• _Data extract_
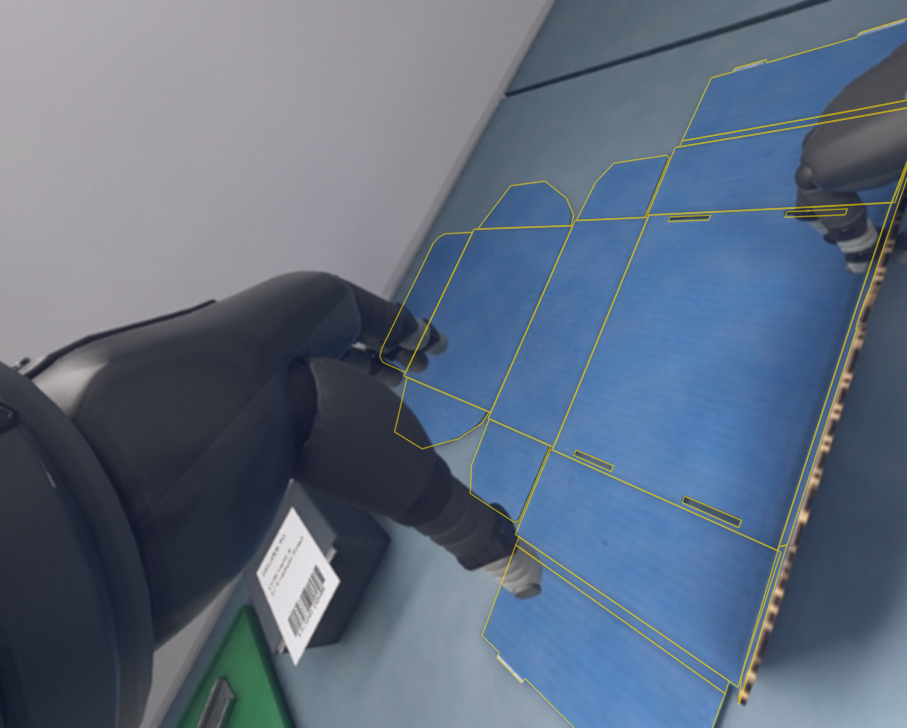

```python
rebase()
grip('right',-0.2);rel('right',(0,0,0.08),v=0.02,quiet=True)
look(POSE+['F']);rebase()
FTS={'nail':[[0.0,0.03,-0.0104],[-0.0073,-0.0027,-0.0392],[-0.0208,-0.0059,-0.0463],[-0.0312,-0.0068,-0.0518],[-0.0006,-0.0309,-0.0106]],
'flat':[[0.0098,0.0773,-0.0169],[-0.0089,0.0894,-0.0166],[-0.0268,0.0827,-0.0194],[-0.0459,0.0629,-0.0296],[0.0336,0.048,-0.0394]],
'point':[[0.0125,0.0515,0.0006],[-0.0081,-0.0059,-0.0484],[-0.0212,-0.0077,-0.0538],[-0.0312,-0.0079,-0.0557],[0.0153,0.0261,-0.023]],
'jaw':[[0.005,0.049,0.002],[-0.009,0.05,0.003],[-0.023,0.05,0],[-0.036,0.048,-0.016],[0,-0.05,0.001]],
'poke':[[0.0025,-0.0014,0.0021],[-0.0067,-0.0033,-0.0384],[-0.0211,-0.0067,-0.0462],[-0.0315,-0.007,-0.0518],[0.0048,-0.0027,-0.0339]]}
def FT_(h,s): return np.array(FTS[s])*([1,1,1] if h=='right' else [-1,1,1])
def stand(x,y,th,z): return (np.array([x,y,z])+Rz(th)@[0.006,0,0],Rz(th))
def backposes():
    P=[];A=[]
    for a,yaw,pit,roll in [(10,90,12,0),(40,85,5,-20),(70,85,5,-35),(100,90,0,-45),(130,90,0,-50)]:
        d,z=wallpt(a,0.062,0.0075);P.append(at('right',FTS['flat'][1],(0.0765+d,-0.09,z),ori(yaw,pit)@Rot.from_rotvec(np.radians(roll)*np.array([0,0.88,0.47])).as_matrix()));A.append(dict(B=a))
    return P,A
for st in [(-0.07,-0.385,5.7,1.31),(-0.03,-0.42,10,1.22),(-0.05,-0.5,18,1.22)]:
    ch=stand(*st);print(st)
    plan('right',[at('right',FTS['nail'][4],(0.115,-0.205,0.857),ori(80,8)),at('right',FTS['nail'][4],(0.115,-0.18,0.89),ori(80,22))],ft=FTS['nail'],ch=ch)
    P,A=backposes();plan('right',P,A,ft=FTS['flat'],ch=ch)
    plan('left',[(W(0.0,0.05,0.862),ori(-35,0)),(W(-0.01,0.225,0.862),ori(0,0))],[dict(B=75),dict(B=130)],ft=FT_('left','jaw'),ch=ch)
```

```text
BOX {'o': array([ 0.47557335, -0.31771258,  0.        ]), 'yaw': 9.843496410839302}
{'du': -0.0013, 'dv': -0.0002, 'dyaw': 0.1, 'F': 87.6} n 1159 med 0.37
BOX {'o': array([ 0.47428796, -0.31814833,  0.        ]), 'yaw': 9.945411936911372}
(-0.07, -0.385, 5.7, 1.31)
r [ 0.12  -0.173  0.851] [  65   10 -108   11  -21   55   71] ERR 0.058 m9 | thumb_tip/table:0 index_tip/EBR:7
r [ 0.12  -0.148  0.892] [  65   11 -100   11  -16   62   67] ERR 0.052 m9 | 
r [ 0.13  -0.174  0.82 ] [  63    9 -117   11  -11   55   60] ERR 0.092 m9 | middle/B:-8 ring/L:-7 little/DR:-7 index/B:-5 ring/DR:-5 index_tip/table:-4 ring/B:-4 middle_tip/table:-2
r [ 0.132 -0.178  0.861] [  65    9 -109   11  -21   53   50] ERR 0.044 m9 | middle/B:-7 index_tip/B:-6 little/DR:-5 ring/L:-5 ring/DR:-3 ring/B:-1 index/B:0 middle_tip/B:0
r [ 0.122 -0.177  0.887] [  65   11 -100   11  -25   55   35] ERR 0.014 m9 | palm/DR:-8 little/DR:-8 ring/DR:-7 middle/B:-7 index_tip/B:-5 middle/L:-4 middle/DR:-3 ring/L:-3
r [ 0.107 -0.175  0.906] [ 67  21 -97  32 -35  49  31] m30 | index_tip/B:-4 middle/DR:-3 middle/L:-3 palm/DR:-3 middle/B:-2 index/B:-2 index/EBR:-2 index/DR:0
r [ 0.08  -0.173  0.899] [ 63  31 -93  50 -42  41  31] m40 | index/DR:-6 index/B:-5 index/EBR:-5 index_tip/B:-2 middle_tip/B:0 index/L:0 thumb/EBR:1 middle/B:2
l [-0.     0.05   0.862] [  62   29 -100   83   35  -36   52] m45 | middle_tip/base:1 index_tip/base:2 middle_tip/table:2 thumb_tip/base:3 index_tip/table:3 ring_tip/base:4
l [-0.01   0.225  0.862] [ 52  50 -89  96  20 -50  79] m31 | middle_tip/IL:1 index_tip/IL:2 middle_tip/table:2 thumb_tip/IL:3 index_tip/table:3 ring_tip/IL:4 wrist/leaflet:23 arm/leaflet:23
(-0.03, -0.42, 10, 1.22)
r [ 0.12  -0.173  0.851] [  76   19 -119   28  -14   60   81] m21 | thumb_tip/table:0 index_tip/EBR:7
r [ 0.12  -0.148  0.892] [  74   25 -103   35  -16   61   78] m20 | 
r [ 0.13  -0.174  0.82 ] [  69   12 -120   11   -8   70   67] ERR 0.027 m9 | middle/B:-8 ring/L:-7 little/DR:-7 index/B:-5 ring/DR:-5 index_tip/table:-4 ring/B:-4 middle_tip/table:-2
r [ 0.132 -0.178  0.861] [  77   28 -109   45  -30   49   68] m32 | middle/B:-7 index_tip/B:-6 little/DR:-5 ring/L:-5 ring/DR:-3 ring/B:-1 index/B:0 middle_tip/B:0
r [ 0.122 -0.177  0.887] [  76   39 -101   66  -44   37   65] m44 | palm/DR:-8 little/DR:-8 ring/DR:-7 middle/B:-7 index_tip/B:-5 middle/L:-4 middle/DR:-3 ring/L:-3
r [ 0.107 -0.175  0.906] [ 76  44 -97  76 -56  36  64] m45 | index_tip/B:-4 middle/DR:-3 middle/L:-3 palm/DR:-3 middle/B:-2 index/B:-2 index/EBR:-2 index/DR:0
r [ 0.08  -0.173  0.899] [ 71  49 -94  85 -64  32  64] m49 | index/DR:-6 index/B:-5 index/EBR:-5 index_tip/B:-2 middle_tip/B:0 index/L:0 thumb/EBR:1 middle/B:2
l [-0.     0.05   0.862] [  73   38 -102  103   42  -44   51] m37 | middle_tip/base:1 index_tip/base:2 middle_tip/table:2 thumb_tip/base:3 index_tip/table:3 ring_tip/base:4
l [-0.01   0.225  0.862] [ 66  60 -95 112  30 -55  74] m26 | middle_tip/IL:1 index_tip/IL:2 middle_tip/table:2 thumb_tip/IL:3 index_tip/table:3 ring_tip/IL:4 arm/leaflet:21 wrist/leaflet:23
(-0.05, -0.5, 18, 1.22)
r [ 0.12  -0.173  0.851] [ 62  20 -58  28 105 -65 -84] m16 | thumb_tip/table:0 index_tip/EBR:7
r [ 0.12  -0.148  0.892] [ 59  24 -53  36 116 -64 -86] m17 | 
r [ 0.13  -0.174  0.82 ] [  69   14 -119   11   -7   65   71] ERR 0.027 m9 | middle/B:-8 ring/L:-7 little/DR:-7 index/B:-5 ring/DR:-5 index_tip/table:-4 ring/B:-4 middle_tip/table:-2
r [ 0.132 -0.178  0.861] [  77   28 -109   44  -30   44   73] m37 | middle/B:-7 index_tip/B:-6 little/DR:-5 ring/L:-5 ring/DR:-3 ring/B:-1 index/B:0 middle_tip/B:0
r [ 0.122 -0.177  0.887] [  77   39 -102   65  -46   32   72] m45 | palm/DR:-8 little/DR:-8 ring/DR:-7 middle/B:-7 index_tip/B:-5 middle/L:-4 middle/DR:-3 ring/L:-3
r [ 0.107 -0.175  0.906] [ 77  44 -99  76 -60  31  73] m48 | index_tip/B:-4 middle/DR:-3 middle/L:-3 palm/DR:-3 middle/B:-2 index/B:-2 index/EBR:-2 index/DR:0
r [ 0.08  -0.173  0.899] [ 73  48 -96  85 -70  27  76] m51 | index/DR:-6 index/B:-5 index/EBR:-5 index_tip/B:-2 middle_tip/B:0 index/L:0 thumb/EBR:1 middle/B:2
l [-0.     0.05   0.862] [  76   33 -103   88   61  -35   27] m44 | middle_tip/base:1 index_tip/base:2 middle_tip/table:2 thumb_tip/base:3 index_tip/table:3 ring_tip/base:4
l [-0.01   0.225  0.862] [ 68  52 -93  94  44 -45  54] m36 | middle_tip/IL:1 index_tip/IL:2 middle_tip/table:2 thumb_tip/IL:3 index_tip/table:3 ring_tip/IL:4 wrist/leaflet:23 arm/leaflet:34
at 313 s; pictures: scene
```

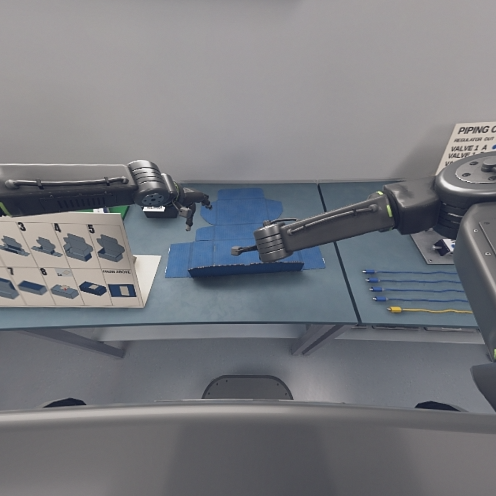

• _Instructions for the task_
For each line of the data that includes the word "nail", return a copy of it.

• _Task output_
FTS={'nail':[[0.0,0.03,-0.0104],[-0.0073,-0.0027,-0.0392],[-0.0208,-0.0059,-0.0463],[-0.0312,-0.0068,-0.0518],[-0.0006,-0.0309,-0.0106]],
    plan('right',[at('right',FTS['nail'][4],(0.115,-0.205,0.857),ori(80,8)),at('right',FTS['nail'][4],(0.115,-0.18,0.89),ori(80,22))],ft=FTS['nail'],ch=ch)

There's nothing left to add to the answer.